COMMONWEALTH COURT OF PENNSYLVANIA
Feb 3, 2012
No. 294 C.D. 2011 (Pa. Cmmw. Ct. Feb. 3, 2012)

Opinion

No. 294 C.D. 2011

02-03-2012

Shara Stokes, Petitioner v. Workers' Compensation Appeal Board (HGO, Inc.), Respondent


BEFORE: HONORABLE DAN PELLEGRINI, Judge HONORABLE P. KEVIN BROBSON, Judge HONORABLE PATRICIA A. McCULLOUGH, Judge OPINION NOT REPORTED MEMORANDUM OPINION BY JUDGE McCULLOUGH

This case was assigned to the opinion writer before January 7, 2012, when Judge Pellegrini became President Judge.

Shara Stokes (Claimant) petitions for review of the January 26, 2011, order of the Workers' Compensation Appeal Board (Board), which affirmed the decision of a workers' compensation judge (WCJ) granting the termination petition filed by HGO, Inc. (Employer). We affirm.

This decision was issued by WCJ Debra Lee Bowers.

Claimant worked for Employer as a housekeeper. (Finding of Fact No. 1.) On January 24, 2001, during the course of her employment, Claimant sustained an injury to her right wrist. Id. Employer issued a notice of temporary compensation payable on April 4, 2001, which eventually converted to a notice of compensation payable, accepting a work injury in the nature of a right wrist strain/sprain. (R.R. at 10a.) On June 16, 2003, WCJ Carl Lorine granted Employer's request for a suspension of Claimant's benefits from August 10, 2001, to August 1, 2002, based upon Claimant's refusal to accept an available position with Employer that only required Claimant to use her left hand. (R.R. at 83a-90a.) However, Claimant's total disability benefits were reinstated as of August 2, 2002. (R.R. at 10a.) On August 13, 2004, WCJ Lorine denied a petition filed by Employer seeking to modify and/or suspend Claimant's benefits based upon an offer of a similar job. (R.R. at 91a-101a.)

Employer appealed this decision to the Board, which, by order dated June 20, 2005, remanded the matter to the WCJ for further findings as to whether the offered job was the same job offered in 2001, and, if so, whether the doctrine of collateral estoppel is applicable. (R.R. 112a-118a.) On remand, WCJ Lorine concluded that Employer failed to establish that the job offered in 2003 was the same job offered in 2001 or that any such job was in fact available to Claimant. (R.R. at 119a-30a.) Hence, on April 5, 2006, WCJ Lorine again issued a decision denying Employer's modification/suspension petition.

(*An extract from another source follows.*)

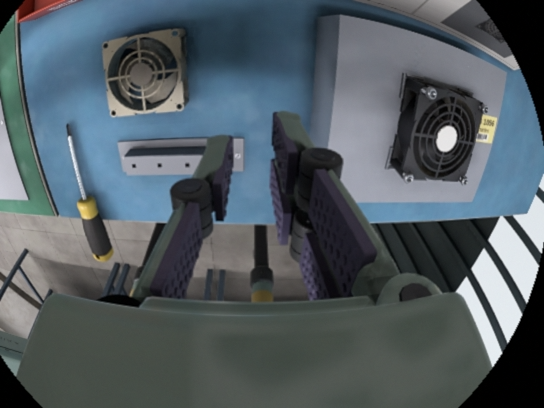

Id.

On March 18, 2005, WCJ Lorine denied a claim petition wherein Claimant sought benefits for the loss of use of her right hand, forearm, and/or arm for all practical intents and purposes. (R.R. at 102a-10.) On August 8, 2008, WCJ Kelly Melcher issued a decision denying a modification petition filed by Employer on the basis of an earning power assessment and labor market survey. (R.R. at 131a-39a.) On April 17, 2009, Employer filed the present petition to terminate Claimant's compensation benefits, alleging that, based on a recent independent medical evaluation (IME), Claimant was fully recovered and capable of returning to work without restrictions. Claimant filed an answer denying this allegation, and the case proceeded with hearings before WCJ Bowers.

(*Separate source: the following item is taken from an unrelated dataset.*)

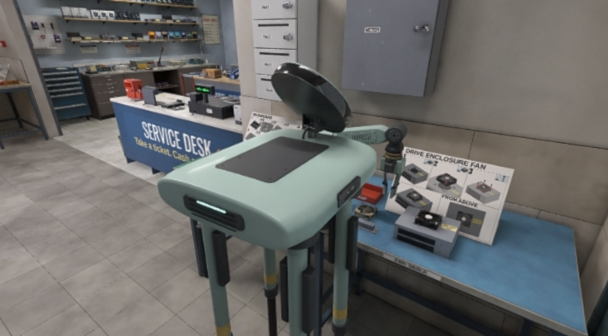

Employer presented the deposition testimony of Stephanie Sweet, M.D., who is board-certified in orthopedic surgery with an added certification in hand surgery. Dr. Sweet conducted an IME of Claimant on February 24, 2009, which included a review of Claimant's medical records and previous diagnostic studies. Dr. Sweet testified that her physical examination revealed no objective findings to support Claimant's subjective complaints of pain. Dr. Sweet indicated that Claimant underwent two surgeries on her right wrist for treatment of her work injury, later diagnosed as DeQuervain's tenosynovitis, the first deemed a failure and the second deemed a success. Dr. Sweet noted that, although Claimant insisted that she used her right hand minimally, there was no disuse osteopenia or atrophy, abnormal callous pattern, or focal problem. Dr. Sweet opined that Claimant had no remaining disability related to her original work injury and that Claimant was capable of returning to her pre-injury job with no restrictions. Dr. Sweet completed a physician's affidavit of recovery to that effect. (Finding of Fact No. 2.)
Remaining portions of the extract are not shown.